まだ四月なので体が覚えていないというのもあるが、もともと理沙は記憶力は弱いほうだったりする。だから暗記教科は大の苦手だった。といっても得意教科だと自信を持って言えるのは体育くらいだが。数学は、まあ、暗記教科よりはマシといった程度だ。
「……はあ」
理沙には将来の夢がない。
祐平と一緒に、一生暮らせればいいなとは思うが、なりたい職業という意味での将来の夢がまったくないのだ。
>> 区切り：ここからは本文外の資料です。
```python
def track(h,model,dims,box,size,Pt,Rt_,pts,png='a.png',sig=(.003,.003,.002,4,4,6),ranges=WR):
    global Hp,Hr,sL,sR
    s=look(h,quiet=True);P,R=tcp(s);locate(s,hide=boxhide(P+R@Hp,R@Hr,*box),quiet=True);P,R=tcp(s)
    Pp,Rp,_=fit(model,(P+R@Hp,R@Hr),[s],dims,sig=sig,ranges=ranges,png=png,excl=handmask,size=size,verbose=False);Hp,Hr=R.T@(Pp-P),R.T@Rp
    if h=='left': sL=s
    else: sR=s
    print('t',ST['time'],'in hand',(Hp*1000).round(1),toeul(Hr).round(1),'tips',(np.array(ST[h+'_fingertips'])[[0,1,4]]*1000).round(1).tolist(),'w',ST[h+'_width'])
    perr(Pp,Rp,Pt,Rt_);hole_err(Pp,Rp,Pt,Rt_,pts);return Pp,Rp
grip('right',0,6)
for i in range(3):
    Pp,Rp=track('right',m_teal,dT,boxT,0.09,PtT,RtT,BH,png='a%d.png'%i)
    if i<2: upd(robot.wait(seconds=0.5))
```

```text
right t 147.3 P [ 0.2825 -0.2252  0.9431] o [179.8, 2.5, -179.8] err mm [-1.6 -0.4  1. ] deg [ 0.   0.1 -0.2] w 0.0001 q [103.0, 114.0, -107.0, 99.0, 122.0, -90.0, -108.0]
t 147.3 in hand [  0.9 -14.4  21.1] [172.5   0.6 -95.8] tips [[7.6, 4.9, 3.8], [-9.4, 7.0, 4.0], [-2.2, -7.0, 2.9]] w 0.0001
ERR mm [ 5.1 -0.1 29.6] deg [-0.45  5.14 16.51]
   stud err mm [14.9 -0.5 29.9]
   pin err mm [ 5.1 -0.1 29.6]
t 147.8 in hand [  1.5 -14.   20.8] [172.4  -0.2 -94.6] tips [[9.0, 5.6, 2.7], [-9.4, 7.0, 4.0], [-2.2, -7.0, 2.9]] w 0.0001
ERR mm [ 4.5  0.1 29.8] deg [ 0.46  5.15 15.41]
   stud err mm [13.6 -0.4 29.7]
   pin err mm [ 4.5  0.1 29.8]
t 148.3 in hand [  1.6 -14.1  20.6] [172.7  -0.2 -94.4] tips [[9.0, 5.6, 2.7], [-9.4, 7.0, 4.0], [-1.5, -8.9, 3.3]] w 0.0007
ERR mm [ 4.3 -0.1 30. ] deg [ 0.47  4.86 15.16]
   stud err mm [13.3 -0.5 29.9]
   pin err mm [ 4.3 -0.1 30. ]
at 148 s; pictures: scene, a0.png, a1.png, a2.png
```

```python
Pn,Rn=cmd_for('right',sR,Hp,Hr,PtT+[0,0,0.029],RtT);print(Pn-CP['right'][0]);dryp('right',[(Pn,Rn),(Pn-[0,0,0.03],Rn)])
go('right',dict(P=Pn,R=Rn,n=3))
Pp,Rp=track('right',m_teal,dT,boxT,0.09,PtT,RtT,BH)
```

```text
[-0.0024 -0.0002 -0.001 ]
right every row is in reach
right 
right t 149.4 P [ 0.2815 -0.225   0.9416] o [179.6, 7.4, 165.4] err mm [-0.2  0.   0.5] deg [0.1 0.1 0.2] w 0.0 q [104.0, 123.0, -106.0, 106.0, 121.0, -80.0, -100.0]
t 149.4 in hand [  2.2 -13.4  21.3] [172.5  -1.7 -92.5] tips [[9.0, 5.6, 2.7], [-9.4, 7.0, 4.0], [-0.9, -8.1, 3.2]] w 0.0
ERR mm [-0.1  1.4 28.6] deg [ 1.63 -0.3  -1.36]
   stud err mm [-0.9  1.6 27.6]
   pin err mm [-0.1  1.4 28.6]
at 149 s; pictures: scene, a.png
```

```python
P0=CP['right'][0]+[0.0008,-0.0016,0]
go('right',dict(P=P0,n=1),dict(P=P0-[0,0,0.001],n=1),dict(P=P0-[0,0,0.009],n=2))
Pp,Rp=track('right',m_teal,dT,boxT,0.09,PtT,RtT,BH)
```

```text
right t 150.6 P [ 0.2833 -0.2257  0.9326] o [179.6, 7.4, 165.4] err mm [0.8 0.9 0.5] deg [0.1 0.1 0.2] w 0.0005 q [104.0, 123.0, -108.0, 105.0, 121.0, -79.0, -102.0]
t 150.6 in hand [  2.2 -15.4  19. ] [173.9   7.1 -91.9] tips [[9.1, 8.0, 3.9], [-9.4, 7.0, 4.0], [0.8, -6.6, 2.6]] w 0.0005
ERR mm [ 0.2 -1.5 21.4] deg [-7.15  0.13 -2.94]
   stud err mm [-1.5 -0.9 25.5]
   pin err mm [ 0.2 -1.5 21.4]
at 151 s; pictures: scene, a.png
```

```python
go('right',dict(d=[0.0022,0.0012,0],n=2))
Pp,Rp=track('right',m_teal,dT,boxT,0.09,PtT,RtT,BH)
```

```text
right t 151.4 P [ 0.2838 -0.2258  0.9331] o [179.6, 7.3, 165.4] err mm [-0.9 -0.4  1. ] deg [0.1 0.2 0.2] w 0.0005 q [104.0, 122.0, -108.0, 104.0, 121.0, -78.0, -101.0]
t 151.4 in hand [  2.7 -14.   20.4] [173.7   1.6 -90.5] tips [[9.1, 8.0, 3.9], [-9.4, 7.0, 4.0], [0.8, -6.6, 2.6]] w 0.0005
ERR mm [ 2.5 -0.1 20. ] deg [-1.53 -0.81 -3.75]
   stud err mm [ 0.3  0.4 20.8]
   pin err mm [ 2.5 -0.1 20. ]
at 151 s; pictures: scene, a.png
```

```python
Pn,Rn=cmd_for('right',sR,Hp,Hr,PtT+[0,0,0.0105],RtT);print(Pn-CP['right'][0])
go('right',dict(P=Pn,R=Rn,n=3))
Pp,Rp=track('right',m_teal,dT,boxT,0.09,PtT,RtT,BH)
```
高校を出て、短大にでも行って、分相応な会社に就職して、何年かOLしてお金を貯めてから、祐平と結婚して退社する。
それはそれは幸せな未来予想図だと思う。
だけど……小さい頃の自分には、もっと何か、やりたい仕事のようなものがあった気がしてならない。それを忘れてしまったのは、一体いつだったんだろう。
今では学校に通うのさえ、与えられたノルマを渋々こなしているだけのようである。
「でもそんなの、誰だって同じだよね」
自分に言い聞かせるように理沙はそう呟いて、そして自分が所属する三年一組の教室の前で立ち止まった。
奇跡的にチャイムはまだ鳴っていない。
だけど、ドアを開けるのをためらった。
また、変わらない毎日の繰り返し。
三年生になって進路の話をやたらと聞かされるようになってからというものの、理沙の憂鬱はさらに深く重いものとなっていた。